Ferrari, primi test sulla F1 2022 a Bollate: ecco come sono andati

In attesa di vedere la Ferrari che scenderà in pista nel prossimo campionato, ci sono stati i primi test sulla monoposto. Ma non in pista.

La Ferrari in pista con Carlos Sainz Jr (foto di Peter Fox/Getty Images)
La Ferrari in pista con Carlos Sainz Jr (foto di Peter Fox/Getty Images)

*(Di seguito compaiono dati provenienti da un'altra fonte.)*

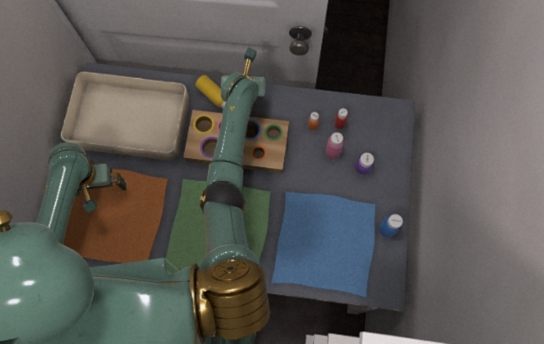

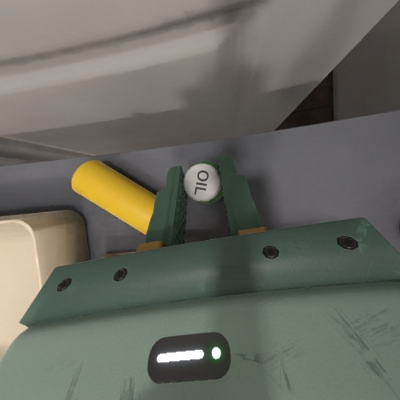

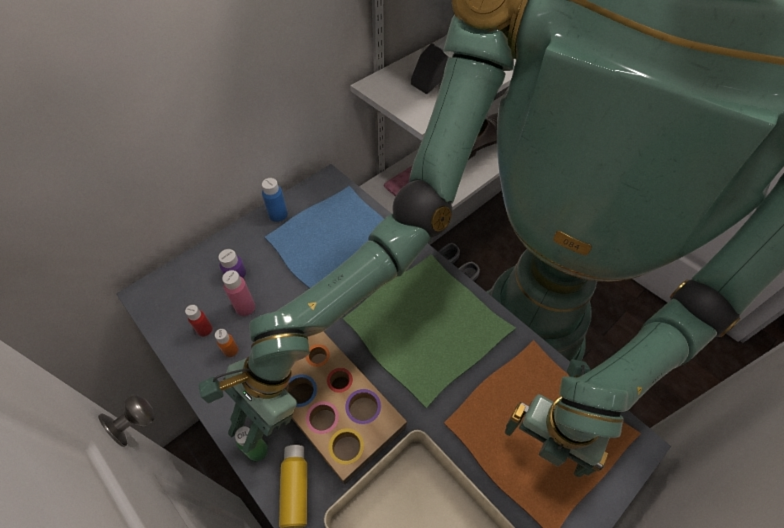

Il 2022 è un anno importante per la Ferrari, che dopo stagioni deludenti punta a ritornare pienamente tra le protagoniste. La nuova vettura è in preparazione da tempo ma in queste settimane ci sono stati, in gran segreto, i primi test.

Ferrari, al via i primi test

Come ogni anno, il primo esame stagionale per le monoposto è quello dei crash test. E la Ferrari li ha svolti a Bollate, per la precisione al CSI di viale Lombardia. E il primo esame del progetto 643, questa la sigla che per ora ha la nuova macchina, è andato molto bene. Il crash test ha interessato la parte anteriore del telaio che, visti i nuovi regolamenti, è stata completamente ridisegnata.

Per scendere realmente in pista però la Rossa dovrà tornare ancora a Bollate per compiere altri test, ma quello effettuato nelle settimane scorse era di vitale importanza per saggiare la bontà del progetto.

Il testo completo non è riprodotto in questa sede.